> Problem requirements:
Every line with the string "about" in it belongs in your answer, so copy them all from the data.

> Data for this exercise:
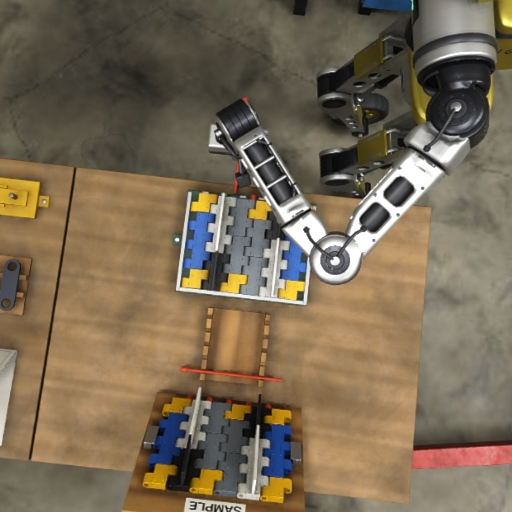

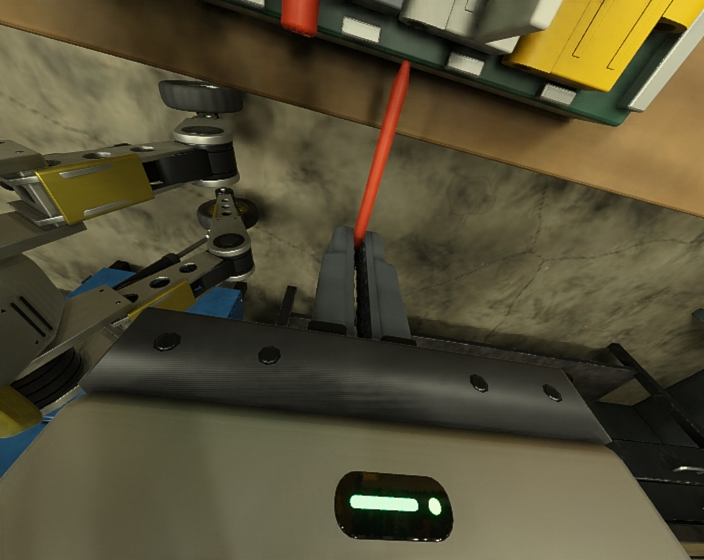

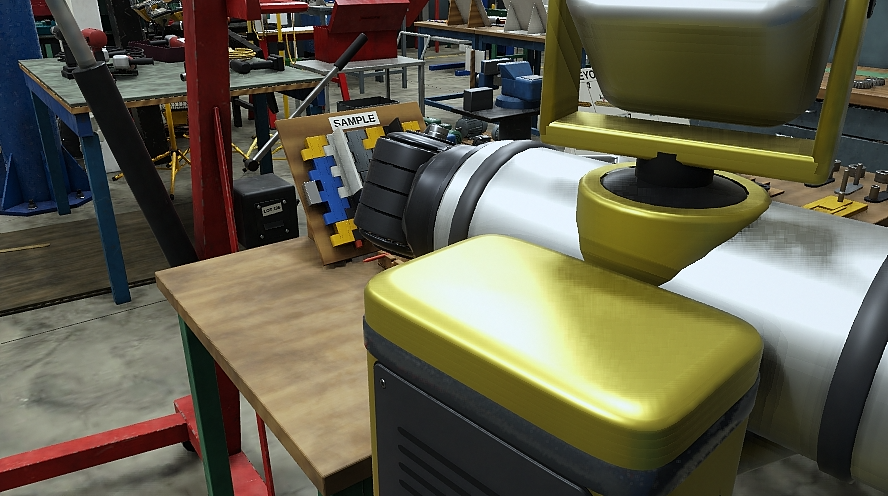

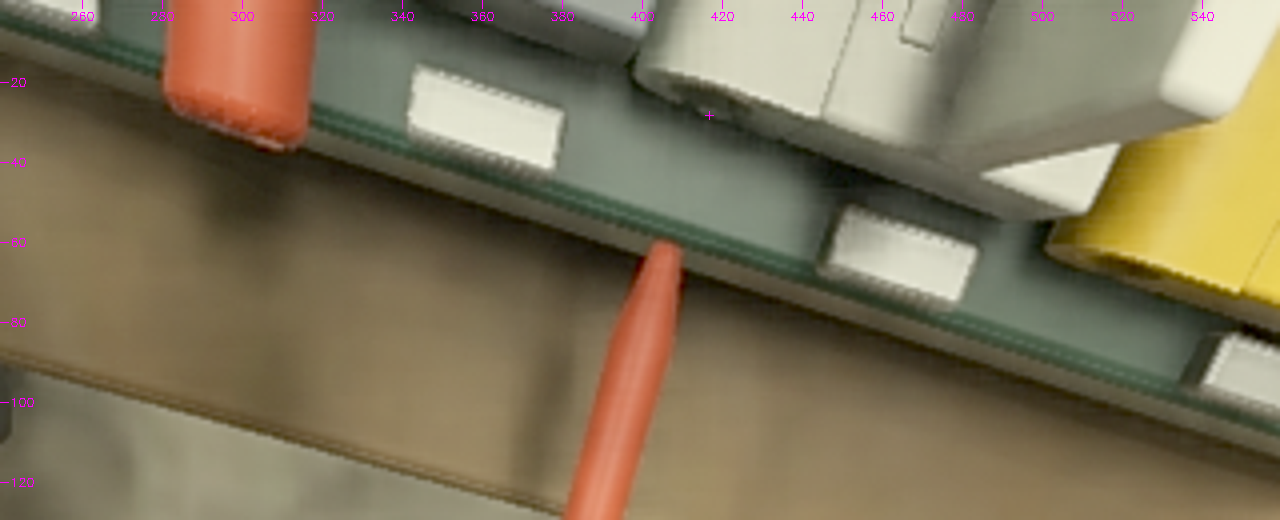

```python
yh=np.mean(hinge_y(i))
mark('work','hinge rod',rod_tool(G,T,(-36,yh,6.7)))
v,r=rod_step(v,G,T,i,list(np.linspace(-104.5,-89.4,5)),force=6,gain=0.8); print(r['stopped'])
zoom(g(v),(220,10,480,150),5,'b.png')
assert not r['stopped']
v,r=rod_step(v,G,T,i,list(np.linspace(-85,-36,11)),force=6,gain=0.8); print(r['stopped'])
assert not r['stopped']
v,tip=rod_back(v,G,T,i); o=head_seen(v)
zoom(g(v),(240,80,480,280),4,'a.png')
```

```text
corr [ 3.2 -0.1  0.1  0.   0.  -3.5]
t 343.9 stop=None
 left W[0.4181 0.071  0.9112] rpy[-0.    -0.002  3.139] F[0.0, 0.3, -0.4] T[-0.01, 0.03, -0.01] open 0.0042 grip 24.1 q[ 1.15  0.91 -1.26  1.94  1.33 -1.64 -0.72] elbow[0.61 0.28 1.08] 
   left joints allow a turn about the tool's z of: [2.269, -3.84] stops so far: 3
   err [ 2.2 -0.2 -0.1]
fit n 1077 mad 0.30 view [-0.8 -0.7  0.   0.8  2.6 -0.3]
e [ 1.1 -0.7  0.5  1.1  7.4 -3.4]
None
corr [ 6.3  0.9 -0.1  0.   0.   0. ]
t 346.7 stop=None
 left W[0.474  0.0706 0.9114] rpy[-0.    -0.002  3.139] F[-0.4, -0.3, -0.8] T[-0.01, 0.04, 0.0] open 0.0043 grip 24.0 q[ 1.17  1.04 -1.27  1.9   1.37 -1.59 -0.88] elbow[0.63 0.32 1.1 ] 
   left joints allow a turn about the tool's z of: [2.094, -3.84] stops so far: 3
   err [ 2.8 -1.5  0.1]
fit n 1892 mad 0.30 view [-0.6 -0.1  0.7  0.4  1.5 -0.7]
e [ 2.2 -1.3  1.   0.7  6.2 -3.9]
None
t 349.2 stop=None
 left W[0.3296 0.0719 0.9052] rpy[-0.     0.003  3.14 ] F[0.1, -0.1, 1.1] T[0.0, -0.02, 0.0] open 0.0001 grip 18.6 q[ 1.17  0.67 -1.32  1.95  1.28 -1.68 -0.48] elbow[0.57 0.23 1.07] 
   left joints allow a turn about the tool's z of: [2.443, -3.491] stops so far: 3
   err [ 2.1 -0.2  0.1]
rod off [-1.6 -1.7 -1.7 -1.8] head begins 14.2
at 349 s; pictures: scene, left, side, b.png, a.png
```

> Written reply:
   left joints allow a turn about the tool's z of: [2.269, -3.84] stops so far: 3
   left joints allow a turn about the tool's z of: [2.094, -3.84] stops so far: 3
   left joints allow a turn about the tool's z of: [2.443, -3.491] stops so far: 3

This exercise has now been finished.